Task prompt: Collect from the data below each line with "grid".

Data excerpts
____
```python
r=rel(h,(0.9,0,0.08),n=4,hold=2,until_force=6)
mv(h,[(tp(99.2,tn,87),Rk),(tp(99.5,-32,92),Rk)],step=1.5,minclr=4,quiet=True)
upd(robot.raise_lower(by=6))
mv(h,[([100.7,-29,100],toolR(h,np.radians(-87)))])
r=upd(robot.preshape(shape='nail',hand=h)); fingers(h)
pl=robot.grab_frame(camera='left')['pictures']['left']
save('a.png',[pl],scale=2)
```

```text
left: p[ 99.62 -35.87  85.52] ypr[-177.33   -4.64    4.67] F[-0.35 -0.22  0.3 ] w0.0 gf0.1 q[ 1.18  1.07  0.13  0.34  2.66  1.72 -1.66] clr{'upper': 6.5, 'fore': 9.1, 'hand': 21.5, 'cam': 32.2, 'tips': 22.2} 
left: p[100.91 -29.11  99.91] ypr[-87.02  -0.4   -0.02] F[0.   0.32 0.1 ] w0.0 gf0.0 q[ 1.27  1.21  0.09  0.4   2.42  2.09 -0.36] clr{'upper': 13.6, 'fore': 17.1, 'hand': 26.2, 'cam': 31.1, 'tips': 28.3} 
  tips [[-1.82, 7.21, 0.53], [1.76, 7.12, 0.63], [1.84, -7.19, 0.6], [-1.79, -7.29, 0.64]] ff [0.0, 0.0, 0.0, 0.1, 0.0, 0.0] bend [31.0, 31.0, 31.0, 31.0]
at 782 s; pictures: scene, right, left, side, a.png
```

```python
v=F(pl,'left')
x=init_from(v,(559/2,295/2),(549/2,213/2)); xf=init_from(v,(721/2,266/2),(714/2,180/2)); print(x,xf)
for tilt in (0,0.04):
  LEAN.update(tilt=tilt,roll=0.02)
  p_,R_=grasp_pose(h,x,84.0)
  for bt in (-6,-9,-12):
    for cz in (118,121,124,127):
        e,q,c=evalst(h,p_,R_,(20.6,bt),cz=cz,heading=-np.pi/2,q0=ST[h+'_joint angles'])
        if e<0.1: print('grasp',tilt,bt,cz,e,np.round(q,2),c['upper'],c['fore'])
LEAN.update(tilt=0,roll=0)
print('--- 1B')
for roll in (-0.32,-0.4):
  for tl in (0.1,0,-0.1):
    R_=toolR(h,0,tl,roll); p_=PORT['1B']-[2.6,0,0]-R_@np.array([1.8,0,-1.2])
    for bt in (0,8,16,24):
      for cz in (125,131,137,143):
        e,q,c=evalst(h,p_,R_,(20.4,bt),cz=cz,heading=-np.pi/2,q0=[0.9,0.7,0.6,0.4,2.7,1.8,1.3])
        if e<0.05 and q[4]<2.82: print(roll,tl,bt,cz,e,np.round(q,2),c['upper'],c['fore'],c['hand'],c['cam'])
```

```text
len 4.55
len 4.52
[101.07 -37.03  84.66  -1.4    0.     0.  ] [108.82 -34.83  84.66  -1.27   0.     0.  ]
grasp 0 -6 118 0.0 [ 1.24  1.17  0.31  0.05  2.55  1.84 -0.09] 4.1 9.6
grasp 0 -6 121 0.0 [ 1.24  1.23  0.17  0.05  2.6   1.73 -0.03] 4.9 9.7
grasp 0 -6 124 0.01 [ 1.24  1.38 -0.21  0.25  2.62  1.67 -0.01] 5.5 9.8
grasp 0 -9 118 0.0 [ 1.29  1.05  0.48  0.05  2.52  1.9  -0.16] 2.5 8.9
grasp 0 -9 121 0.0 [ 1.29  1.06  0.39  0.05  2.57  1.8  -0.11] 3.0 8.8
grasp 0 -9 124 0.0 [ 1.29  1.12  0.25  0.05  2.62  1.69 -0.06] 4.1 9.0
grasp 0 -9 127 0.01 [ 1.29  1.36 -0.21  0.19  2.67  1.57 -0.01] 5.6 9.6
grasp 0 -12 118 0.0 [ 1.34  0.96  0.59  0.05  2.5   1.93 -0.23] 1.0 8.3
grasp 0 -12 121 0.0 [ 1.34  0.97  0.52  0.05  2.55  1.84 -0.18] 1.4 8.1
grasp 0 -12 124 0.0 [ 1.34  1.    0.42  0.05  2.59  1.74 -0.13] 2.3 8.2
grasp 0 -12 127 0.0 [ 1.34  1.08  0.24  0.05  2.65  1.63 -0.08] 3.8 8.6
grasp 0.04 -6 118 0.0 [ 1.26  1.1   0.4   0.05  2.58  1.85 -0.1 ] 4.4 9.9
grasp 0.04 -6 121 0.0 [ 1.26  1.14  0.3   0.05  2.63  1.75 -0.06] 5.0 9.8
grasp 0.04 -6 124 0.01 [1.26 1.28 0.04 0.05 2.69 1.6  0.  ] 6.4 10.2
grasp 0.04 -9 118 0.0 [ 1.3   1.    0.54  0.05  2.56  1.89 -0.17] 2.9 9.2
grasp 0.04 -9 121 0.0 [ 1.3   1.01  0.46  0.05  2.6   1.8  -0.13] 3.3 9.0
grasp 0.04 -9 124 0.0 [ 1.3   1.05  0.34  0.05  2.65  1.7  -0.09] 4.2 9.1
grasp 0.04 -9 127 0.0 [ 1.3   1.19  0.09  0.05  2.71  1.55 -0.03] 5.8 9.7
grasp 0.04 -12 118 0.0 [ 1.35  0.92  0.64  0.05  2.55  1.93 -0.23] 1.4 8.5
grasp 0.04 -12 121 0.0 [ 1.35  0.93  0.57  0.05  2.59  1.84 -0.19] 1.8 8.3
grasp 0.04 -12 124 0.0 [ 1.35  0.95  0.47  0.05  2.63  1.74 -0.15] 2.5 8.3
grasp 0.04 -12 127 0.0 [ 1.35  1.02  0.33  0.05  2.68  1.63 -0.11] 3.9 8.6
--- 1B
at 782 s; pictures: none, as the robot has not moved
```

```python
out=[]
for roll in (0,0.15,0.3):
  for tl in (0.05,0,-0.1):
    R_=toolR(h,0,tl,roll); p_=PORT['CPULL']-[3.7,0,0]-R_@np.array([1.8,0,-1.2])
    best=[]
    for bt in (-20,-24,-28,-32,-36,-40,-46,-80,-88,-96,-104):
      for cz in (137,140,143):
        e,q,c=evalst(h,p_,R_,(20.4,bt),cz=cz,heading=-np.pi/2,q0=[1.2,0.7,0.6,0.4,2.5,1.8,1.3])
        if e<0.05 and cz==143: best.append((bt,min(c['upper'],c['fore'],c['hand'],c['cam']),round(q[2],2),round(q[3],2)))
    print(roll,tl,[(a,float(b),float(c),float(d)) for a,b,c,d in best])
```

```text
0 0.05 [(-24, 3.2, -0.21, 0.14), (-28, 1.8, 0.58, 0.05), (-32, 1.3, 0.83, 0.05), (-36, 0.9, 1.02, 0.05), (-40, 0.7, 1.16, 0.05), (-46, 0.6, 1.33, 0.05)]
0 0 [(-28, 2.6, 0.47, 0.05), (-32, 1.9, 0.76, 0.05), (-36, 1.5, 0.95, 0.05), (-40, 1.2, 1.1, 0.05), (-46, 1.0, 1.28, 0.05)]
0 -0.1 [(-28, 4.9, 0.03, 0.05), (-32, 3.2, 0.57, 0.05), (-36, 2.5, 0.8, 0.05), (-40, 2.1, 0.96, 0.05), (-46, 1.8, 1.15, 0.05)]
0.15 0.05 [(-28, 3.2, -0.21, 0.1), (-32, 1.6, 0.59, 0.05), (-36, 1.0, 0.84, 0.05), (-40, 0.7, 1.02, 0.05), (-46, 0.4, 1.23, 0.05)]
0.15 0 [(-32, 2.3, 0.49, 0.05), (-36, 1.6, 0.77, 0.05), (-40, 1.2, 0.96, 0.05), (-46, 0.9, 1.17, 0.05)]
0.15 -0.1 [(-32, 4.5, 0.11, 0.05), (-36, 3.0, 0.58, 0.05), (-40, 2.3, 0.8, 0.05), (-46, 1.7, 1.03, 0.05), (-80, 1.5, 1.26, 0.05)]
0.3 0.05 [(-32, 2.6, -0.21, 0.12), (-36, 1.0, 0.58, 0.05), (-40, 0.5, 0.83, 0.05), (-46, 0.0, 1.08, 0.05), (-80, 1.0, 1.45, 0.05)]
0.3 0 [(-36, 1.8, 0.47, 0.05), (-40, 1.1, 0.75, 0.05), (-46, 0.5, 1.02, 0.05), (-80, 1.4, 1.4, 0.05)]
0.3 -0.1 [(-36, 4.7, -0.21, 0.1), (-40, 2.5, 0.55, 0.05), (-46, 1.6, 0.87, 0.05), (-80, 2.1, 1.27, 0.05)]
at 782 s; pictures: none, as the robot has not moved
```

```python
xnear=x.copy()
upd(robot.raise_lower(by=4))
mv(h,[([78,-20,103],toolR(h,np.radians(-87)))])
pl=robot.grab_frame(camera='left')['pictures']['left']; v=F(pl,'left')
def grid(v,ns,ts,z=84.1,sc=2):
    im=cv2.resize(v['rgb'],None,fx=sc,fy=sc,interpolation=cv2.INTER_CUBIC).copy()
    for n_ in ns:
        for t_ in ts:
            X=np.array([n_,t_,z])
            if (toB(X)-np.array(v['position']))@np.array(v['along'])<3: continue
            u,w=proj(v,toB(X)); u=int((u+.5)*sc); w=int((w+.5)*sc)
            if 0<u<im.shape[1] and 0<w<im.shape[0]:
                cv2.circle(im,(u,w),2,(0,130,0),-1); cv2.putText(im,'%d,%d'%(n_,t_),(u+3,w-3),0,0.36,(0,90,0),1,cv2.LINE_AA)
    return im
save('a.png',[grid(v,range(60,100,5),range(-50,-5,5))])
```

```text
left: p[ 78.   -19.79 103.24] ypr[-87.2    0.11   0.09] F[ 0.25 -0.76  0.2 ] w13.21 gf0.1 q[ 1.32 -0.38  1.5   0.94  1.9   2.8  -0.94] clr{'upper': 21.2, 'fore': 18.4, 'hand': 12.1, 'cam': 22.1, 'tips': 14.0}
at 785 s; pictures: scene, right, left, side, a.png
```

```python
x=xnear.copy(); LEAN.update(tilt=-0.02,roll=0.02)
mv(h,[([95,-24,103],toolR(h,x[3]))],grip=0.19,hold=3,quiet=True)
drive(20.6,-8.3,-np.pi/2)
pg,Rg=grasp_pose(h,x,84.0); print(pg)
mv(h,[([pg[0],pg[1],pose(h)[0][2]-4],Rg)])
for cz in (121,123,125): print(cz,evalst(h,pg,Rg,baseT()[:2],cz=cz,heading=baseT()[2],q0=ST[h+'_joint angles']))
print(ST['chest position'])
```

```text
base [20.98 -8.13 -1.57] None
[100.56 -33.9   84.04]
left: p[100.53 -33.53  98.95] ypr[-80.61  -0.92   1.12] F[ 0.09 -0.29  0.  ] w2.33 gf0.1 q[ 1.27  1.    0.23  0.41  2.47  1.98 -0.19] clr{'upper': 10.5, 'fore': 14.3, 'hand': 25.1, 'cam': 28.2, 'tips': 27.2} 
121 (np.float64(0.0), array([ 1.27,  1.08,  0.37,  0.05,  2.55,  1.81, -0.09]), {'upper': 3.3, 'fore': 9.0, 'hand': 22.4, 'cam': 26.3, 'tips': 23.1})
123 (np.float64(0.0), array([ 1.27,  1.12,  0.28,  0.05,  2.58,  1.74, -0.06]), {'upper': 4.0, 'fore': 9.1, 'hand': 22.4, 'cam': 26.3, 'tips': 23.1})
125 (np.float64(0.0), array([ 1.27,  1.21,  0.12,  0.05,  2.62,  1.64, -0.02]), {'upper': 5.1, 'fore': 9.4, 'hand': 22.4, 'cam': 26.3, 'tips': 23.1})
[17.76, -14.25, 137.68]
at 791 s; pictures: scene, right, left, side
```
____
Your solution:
def grid(v,ns,ts,z=84.1,sc=2):
save('a.png',[grid(v,range(60,100,5),range(-50,-5,5))])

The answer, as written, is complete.